Effort Efficiency max 12

12 × (0.30·turns + 0.30·token_econ + 0.20·tool_breadth + 0.20·ctx_window)

Measures economy of effort per unit of output — reaching completion in few turns, with lean token spend per request, a healthy breadth of tools, and without crowding the context window.

Up to 12 points. Efficient, focused runs score high; runs that thrash, over-spend tokens, or rely on a single tool score low.

Component Weight What it measures Normalized to 0–1
Turns to completion 30% Total agent sessions the run took (floored at 1). Fewer is better. Band: 1 session → 1.0, 15 sessions → 0.0 (linear).
Token economy 30% Average tokens per request (total tokens ÷ requests). Fewer is better. Band: 6,000 tok/req → 1.0, 50,000 → 0.0 (linear).
Tool breadth 20% Count of distinct tools the run used. Broader use signals fluency with the harness rather than hammering one tool. Band: 12 distinct tools → 1.0, 1 → 0.0 (linear).
Context-window usage 20% Largest single-request prompt size as a share of the model’s context window (default 200k tokens). Lower means more headroom. Band: 25% of window → 1.0, 90% → 0.0 (linear).

These are scale metrics with no natural 0–1 form, so each maps through a manifest normalization band (a “good” value scores 1.0, a “poor” value 0.0, linear between).

Process Discipline max 8

8 × (0.50·command_success_rate + 0.25·verification_density + 0.25·structured_workflow)

Measures how rigorously the run drove its own engineering workflow, read from the telemetry event stream: whether the commands it ran actually succeeded, how densely it verified its own work, and whether it used the structured sprint/phase/delegation process rather than running flat.

Up to 8 points. A run with a high command-success rate, dense verification and a full sprint/phase/delegation structure approaches 8; a run that thrashes failing commands and never verifies or structures its work scores low.

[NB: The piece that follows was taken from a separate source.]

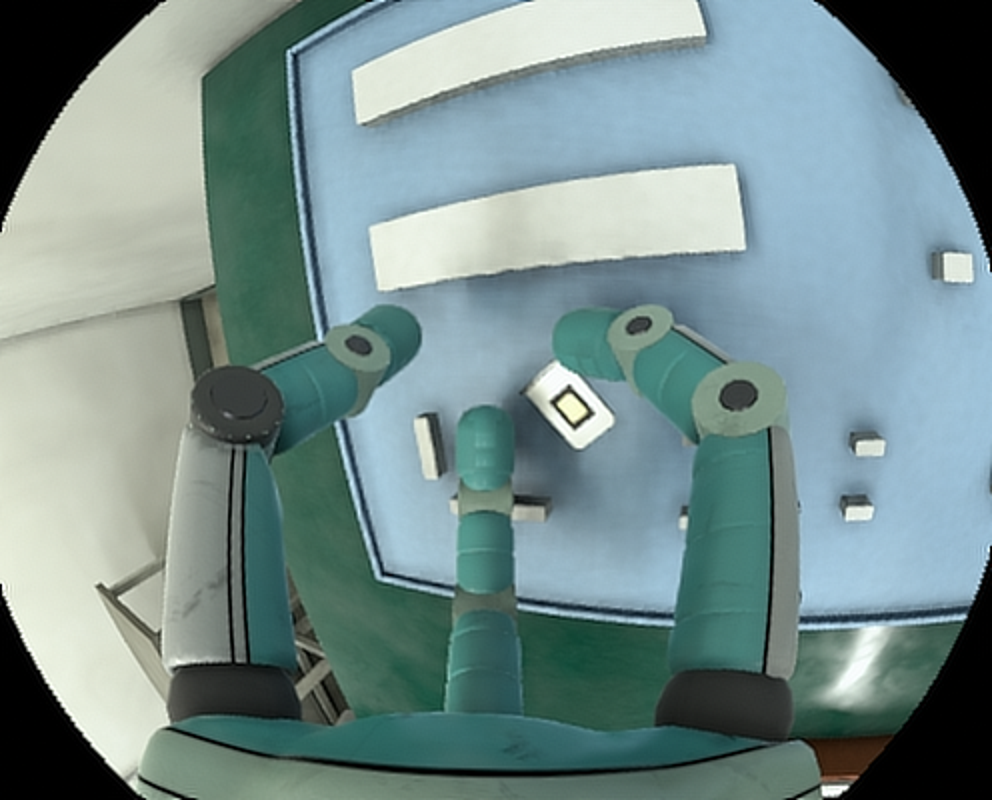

Component Weight What it measures Normalized to 0–1
Command success rate 50% Share of shell commands the run executed that exited successfully (command successes ÷ commands run), from the telemetry command events. A genuinely discriminating signal — baseline runs sit at 34–41%. Already 0–1; used directly (clamped).
Verification density 25% Verification events per 100 commands — how often the run checked its own work relative to how much it did. Band: 20 verifications / 100 commands → 1.0, 0 → 0.0 (linear).
Structured workflow 25% Whether the run used the structured workflow at all — credited for opening at least one sprint, at least one phase, and at least one delegation (one third each). Mean of the three 0/1 signals.

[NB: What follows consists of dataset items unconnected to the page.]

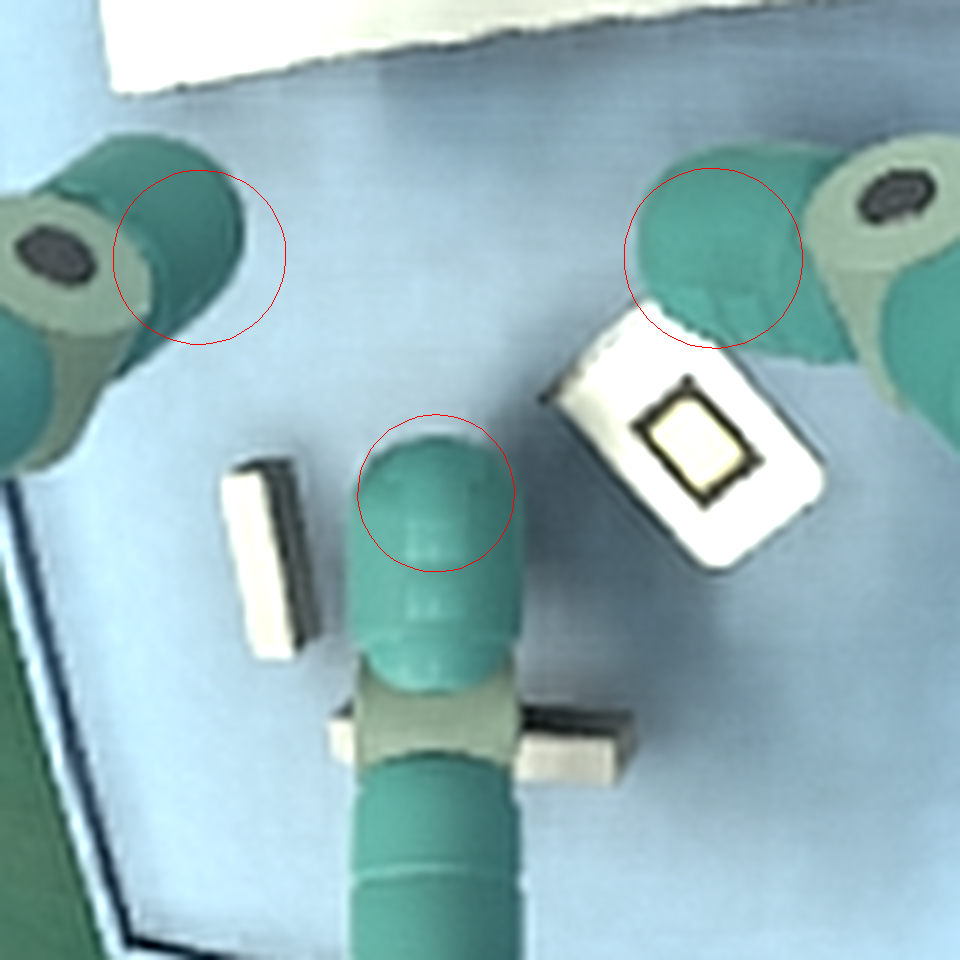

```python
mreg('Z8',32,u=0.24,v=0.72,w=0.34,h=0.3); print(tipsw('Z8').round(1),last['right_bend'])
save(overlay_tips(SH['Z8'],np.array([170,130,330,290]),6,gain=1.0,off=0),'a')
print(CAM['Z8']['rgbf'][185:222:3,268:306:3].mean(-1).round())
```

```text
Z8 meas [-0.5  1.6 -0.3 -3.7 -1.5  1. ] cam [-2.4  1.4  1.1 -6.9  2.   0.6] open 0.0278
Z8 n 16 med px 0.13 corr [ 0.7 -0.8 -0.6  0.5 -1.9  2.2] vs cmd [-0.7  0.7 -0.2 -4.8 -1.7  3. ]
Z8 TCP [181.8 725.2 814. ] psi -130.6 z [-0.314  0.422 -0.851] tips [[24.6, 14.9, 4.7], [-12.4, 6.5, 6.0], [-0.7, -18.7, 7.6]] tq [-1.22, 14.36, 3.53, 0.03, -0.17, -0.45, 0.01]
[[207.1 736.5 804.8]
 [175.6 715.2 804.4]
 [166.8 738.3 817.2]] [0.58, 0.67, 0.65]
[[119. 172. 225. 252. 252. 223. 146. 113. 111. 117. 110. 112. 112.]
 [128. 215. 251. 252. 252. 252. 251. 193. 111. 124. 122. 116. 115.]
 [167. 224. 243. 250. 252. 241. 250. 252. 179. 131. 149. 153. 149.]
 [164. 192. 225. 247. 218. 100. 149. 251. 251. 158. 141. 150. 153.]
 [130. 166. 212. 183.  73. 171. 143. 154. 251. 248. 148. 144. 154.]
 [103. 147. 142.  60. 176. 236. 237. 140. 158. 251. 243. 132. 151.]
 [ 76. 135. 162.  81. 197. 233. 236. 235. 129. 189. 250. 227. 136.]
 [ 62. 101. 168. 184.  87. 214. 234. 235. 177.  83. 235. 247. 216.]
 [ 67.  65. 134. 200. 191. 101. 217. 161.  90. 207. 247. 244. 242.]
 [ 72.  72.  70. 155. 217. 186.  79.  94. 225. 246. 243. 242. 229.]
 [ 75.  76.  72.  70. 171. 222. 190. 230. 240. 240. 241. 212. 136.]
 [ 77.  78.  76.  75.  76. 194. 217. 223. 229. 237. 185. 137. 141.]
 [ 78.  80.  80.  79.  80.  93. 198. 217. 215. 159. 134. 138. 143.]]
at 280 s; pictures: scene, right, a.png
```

Telemetry-derived. A run with no `.favur/telemetry` event stream drops every component and the subject renormalizes away rather than scoring 0.

Deliverables max 6

6 × (0.40·completeness + 0.30·output_volume + 0.30·cost_per_loc)

Measures the shipped output recorded in the run’s deliverables manifest — whether it produced a complete set of artifacts, how much code it shipped, and how economically (cost per line of code).

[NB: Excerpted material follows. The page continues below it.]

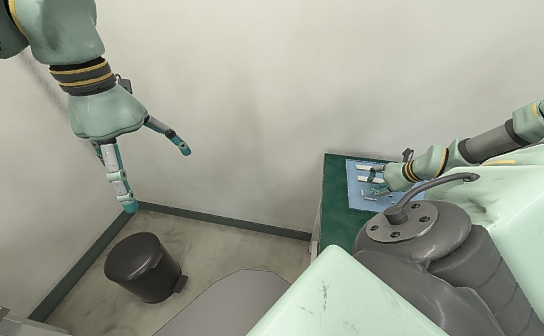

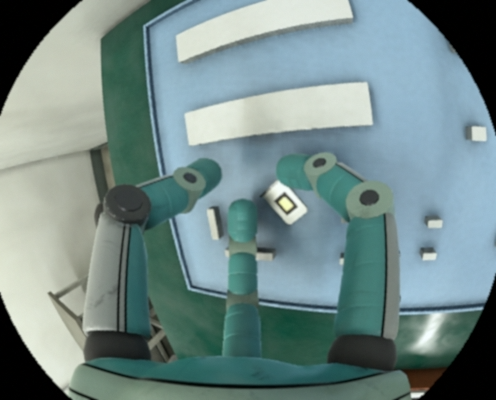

Up to 6 points. A run that ships source, tests and docs in healthy volume at a low cost-per-LOC approaches 6; a thin or expensive-per-LOC run scores low.

Component Weight What it measures Normalized to 0–1
Completeness 40% Whether the run shipped each of the three artifact kinds — source, tests and docs — counted as the fraction of the three present. Fraction of {source, test, doc} kinds present (0, ⅓, ⅔, 1).
Output volume 30% Shipped code lines of code — source + test LOC from the manifest, de-duplicated by content hash (docs are excluded so they cannot dominate the volume). Band: 8,000 code LOC → 1.0, 200 → 0.0 (linear).
Cost per LOC 30% Run cost divided by shipped code LOC — how expensive each line of delivered code was. Lower is better. Band: 0.001 / LOC → 1.0, 0.02 / LOC → 0.0 (linear).

A run without a `meta.deliverables` manifest drops every component and the subject renormalizes away. The cost-per-LOC term also drops when cost or code LOC is unavailable.